Graft-versus-host disease (GVHD) is a major complication of allogeneic hematopoietic stem cell transplantation (HSCT) and the leading cause of morbidity and nonrelapse mortality post-HSCT (1,2). The increasing clinical indications for HSCT and improved clinical care throughout the HSCT treatment process have led to not only long-term survival but also to an increasing incidence and prevalence of GVHD (2).
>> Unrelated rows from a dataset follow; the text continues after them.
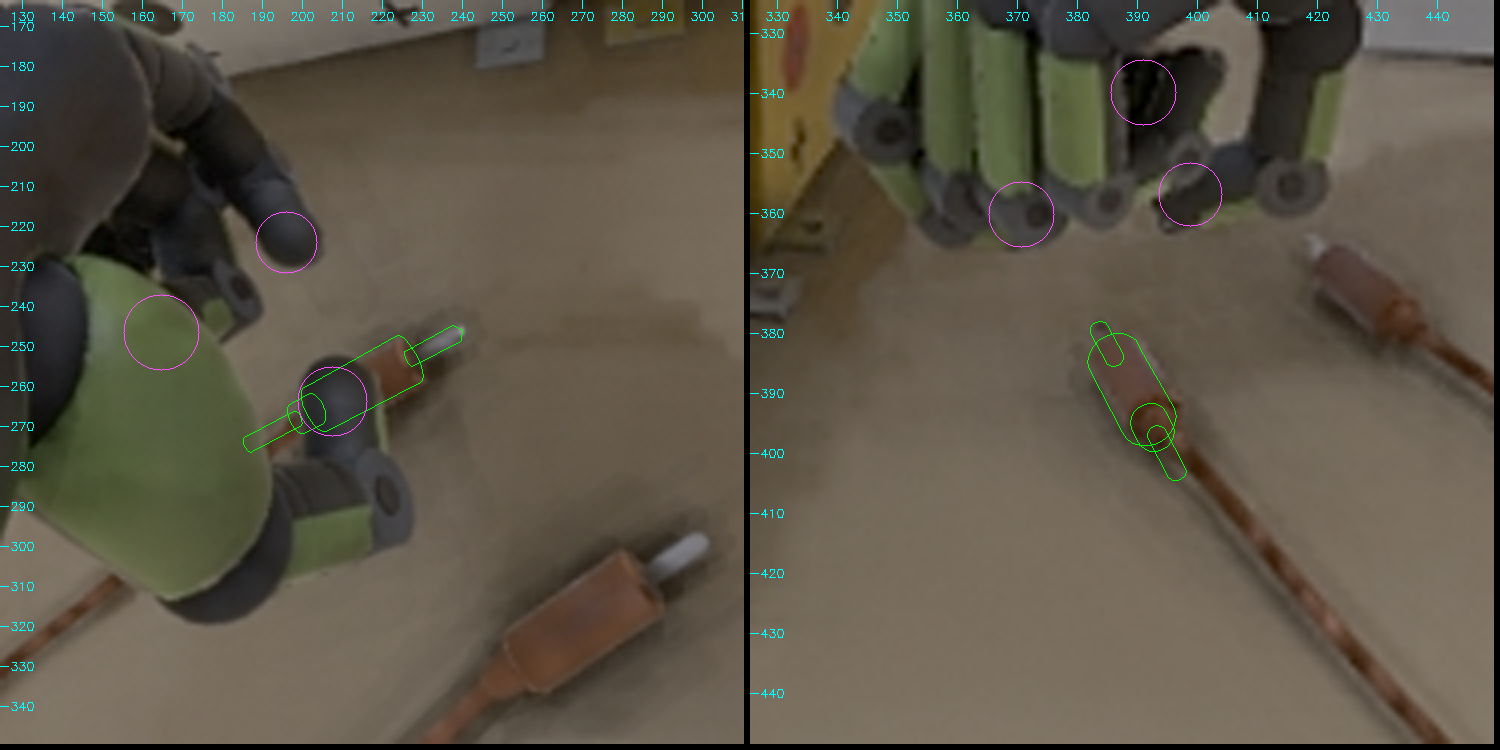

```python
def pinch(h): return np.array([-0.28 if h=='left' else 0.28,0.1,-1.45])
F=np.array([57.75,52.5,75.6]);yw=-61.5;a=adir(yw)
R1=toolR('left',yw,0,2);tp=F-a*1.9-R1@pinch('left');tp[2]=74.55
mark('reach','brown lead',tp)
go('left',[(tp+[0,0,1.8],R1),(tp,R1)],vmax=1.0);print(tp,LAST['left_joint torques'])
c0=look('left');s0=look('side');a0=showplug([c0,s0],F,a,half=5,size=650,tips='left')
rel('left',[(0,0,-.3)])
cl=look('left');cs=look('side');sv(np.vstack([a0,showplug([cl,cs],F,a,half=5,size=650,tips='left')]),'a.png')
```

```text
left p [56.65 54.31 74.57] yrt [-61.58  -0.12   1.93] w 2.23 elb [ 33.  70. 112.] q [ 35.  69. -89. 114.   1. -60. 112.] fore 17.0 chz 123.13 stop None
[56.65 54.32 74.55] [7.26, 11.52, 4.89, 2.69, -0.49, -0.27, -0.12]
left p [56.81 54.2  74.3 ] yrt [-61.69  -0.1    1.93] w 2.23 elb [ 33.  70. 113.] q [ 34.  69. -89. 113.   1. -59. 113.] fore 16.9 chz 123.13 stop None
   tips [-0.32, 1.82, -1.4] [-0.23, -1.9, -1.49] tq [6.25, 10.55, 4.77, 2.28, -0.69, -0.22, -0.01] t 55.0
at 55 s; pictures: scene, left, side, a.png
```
Chronic GVHD (cGVHD) affects almost 50% of adult patients post-HSCT (3), with increasing incidence in pediatric patients in parallel with increasing use of peripheral blood stem cell transplantation protocols (4). cGVHD is an alloimmune condition deriving from an immune attack mediated by donor T cells recognizing antigens expressed on normal tissues (5). This chronic disease occurs after HSCT due to disparities in minor histocompatibility antigens between donor and recipient inherited independently of HLA genes (5). Systemic corticosteroids are the primary treatment for cGHVD. The United States Food and Drug Administration has recently approved Imbruvica® (ibrutinib) for the treatment of adult patients with cGVHD following failure of one or more systemic treatments (IMBRUVICA, US Prescribing Information, August, 2017) (6).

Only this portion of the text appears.